Yesterday, Sarah Pickthall and I ran an event at Mozilla in London around disability, digital and all things interlinked. It was for a project called ShortCircuit and was fab – packed, inspirational, exciting – and exhausting. And it’s been a pretty flat out process in the lead up too – planning meetings, clarifying briefs, doing research, firing off emails, having skype calls, printing out stuff and then making emergency dashes for bluetac.
I tend to always work at this pace. It starts first thing. I don’t lie in. Never really have. Rarely do I have a day to ‘just wake up’ as I usually have an alarm on for something, even if its to get up and put the washing on. Somehow it feels that if I can steal a march on the day, I’ll be able to achieve more.
It fits in with a life in the arts – we seem endlessly to be rushing to deadlines, racing around, pushing ourselves to do more, more, more in the same or less time.
I read a tweet yesterday from the Do Lectures, which I attended last year: ‘Time poorly spent will not be replaced with more time. Time doesn’t do refunds’. I often spend my days squeezing in a huge amount of ‘stuff’ into each day in an effort not to ‘waste’ time.
If I’m brutally honest, I get a buzz out of my energy, get a kick out of people saying ‘oh, how much you do’, ‘oh, how busy you are’. But recently I have begun to question my compulsion for speed.
I’ve talked before about the Alexander Technique and its request for you stop each time before taking or making an action. It started the questioning for me and then last week I found an article online which floored me with it’s perspective on speed.
It was called The great tragedy of Speed and it begins:
Speed in work has compensations. Speed gets noticed. Speed is praised by others. Speed is self-important. Speed absolves us.
It quickly moves on to focus in on why we speed and most importantly what happens to us when we do. Three lines really hit me:
When it becomes all-consuming, speed is the ultimate defense, the antidote to stopping and really looking…
…speed saves us the pain of all that stopping…
…very soon we cannot recognize anything or anyone who is not traveling at the same velocity as we are – we see … only those moving with the same urgency.
It resonated with me. What was I trying to escape? What was I missing by always going so fast?
So I spent a little time wondering… what about within my personal relationships – what I want, what I get, what I give? Do I stop long enough to really know?
Might I miss my own rough edges through going to fast? Might I miss the tiny times with the kids – the small moments when they might want to speak but look up and see me typing/tapping and think they best not bother me?
Alexander technique gives me time to be me, to focus on how my body feels, to increase my awareness of myself. I see it also as an investment for the future – a way of improving me now that will also bear fruit long-term as I damage myself less physically. I love the reminders about being present, not just seeking an end point the whole time but actually enjoying and being present with the journey, and doing that in my body and not just in my head.

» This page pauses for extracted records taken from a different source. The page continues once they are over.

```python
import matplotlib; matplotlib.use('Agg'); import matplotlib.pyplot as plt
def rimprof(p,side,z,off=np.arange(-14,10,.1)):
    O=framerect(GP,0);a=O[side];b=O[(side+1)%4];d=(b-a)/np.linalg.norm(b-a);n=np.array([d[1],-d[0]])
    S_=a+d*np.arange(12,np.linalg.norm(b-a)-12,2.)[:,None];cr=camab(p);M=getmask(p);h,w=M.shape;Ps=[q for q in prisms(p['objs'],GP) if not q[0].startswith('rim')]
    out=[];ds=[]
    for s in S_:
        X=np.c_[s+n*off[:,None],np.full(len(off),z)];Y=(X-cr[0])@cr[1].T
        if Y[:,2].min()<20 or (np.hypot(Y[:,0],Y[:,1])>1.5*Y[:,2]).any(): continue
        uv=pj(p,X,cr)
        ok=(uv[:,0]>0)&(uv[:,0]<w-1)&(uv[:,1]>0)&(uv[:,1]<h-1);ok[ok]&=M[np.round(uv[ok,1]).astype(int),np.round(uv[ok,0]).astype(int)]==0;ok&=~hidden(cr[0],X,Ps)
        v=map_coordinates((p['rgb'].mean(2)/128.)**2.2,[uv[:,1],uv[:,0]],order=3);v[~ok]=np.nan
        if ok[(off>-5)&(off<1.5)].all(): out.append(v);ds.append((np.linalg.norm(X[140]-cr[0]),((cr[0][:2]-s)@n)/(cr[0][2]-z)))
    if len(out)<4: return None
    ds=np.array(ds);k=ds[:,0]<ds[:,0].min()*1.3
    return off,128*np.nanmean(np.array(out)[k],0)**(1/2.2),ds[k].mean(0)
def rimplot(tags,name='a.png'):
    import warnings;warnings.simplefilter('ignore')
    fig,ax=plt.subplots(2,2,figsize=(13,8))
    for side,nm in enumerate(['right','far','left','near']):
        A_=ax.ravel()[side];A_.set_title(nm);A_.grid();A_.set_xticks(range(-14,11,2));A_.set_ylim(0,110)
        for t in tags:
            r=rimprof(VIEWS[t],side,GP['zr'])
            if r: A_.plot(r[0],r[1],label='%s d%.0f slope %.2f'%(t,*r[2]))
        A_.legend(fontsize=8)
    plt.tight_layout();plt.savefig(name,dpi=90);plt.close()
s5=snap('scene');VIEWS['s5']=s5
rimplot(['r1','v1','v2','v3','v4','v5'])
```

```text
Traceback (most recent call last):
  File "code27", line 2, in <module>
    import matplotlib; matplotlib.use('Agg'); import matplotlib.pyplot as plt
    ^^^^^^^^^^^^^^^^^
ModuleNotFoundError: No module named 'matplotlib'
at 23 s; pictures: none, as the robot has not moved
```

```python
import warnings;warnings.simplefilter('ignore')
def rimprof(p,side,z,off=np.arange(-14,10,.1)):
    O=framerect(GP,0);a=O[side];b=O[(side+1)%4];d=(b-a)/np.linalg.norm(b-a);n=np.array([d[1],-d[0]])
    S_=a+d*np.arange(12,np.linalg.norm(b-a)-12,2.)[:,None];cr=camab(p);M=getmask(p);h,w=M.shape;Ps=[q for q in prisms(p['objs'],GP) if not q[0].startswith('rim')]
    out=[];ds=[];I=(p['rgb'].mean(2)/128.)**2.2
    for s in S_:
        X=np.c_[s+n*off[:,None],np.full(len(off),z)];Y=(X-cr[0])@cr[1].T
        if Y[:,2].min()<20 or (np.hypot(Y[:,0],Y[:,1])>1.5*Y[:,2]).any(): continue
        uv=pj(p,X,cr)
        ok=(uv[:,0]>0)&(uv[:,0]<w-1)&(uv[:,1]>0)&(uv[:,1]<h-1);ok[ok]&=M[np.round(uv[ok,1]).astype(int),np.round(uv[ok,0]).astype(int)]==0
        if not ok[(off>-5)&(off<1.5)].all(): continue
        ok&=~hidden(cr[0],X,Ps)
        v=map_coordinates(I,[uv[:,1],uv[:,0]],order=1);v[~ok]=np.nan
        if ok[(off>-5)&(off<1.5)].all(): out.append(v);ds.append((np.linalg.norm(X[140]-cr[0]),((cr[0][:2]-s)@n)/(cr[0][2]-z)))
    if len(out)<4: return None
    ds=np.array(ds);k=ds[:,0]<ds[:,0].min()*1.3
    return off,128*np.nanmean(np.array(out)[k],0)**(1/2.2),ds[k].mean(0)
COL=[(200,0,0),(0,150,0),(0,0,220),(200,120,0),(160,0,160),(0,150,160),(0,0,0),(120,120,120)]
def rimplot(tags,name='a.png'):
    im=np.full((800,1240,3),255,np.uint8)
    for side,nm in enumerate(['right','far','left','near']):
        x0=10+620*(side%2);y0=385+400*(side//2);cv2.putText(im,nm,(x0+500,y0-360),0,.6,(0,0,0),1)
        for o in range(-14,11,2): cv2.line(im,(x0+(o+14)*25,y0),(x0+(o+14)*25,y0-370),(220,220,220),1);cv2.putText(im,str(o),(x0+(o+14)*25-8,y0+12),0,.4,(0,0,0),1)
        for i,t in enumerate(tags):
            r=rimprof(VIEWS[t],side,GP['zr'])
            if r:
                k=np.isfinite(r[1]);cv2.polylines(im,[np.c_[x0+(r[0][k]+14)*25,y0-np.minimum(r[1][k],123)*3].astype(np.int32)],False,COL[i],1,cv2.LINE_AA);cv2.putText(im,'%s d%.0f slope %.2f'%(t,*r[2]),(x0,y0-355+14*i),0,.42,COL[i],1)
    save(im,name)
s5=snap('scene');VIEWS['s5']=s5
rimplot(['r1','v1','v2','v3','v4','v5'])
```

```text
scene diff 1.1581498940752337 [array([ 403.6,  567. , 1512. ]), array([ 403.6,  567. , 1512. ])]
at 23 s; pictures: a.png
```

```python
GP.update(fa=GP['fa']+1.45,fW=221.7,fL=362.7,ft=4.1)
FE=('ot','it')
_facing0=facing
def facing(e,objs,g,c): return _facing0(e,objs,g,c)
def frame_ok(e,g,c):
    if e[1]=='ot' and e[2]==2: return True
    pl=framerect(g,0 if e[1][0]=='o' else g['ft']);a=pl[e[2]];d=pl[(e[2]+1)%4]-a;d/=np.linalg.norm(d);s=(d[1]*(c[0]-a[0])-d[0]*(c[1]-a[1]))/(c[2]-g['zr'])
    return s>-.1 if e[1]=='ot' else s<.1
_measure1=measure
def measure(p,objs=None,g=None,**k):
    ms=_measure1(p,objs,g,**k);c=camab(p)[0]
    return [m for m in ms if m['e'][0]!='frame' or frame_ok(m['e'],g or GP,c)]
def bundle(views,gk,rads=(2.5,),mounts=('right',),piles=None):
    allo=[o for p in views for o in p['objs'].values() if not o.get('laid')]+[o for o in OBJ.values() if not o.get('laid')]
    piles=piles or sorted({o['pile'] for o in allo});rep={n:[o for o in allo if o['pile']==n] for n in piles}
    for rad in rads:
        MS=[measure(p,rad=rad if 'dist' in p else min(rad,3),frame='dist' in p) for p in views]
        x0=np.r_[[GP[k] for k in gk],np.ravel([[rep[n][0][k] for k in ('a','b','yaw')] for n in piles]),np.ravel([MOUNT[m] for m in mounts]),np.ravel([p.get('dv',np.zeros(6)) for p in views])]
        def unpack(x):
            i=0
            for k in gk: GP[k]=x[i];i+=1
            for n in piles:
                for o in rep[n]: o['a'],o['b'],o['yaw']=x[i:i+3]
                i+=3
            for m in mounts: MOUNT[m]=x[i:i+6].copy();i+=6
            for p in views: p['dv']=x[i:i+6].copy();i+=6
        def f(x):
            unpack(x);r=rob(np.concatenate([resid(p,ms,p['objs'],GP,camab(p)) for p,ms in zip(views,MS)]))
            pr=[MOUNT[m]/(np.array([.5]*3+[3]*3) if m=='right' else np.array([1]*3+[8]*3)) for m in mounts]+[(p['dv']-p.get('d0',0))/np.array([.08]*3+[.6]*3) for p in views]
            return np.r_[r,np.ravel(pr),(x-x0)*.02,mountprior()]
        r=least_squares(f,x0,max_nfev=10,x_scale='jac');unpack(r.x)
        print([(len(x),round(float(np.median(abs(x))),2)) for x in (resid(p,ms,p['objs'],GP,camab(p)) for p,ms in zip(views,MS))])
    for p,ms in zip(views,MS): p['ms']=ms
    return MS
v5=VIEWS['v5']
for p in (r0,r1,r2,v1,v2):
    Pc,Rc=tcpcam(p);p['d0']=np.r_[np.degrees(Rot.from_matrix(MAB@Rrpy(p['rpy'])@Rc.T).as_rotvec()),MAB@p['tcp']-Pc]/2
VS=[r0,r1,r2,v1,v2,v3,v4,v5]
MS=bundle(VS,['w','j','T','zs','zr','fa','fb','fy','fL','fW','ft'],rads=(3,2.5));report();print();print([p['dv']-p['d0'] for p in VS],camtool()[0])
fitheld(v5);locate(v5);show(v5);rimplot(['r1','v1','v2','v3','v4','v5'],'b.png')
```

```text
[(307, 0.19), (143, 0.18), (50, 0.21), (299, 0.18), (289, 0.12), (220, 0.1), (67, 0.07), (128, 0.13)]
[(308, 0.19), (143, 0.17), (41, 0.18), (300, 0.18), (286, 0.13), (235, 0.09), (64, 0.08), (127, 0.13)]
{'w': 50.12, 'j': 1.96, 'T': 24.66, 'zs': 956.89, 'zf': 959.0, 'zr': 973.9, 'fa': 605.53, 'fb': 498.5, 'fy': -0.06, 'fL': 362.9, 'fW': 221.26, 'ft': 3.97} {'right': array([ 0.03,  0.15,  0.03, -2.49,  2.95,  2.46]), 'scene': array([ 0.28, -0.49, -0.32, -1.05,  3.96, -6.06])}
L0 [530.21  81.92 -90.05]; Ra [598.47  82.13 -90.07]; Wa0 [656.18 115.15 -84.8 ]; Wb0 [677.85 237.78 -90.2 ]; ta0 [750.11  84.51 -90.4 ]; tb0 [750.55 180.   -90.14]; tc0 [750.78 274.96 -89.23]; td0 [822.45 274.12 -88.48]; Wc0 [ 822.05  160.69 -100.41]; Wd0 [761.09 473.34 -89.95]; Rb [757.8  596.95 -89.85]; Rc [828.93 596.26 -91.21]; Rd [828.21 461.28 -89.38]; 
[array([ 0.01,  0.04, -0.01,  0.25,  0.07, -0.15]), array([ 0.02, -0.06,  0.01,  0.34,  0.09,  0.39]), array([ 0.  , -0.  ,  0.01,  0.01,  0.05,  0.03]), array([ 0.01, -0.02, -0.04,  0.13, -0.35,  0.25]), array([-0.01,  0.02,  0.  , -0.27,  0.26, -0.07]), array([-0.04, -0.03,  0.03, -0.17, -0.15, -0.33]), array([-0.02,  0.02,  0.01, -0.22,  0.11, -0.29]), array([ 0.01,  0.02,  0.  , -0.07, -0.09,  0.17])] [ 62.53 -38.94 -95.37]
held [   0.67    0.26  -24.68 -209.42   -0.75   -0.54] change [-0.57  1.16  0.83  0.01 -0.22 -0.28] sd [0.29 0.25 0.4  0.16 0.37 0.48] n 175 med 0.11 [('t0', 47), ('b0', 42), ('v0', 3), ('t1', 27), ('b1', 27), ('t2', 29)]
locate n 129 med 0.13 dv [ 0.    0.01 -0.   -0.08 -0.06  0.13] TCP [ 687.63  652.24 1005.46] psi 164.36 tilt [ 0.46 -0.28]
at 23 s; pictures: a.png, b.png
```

Working in the dance studio on Edgecloser, a project I am working on with Luke Pell for Dance Digital also gives me a chance to be with time in a different way. In the studio I experienced time differently, if that makes any sense. It’s not about rushing to the end of something, it’s about exploring what is happening in the moment and giving it the time it needs. The time went quickly but it felt more real, more embodied; I felt I had ‘occupied’ the time very physically. Not the same as when I sit at my computer and the time flies past.
For me there is a pain associated often with stopping – stopping or even doing less is accompanied by a tension – a balance between guilt (‘I don’t deserve to stop/there is too much to do’) and self-importance/awareness (‘I work hard, I deserve a break, everyone needs a rest’).
But all of this can be quite shallow, and hide an even deeper fear – what about when I can’t go fast? What do I allow that (or the fear of that) to say about me?
When I’m ill or knackered, the impact then is quite pronounced internally; I feel less ‘capable’. I label myself ‘lesser’ and I don’t like myself for that. I don’t mind the buzz of speed, but I would also like to cultivate a buzz from slowness too. Be able to give myself the credit and praise for the ability to flex from one to the other as I, and the situation require.
So I’m aiming to spend more time doing less. To stop and really feel what the stopping gives me. To look around and notice different things from this position. To see how it feeds my work. To find ways to appreciate both the stop and the slow as well as the fast.
Why don’t you stop too – we could have a cup of tea?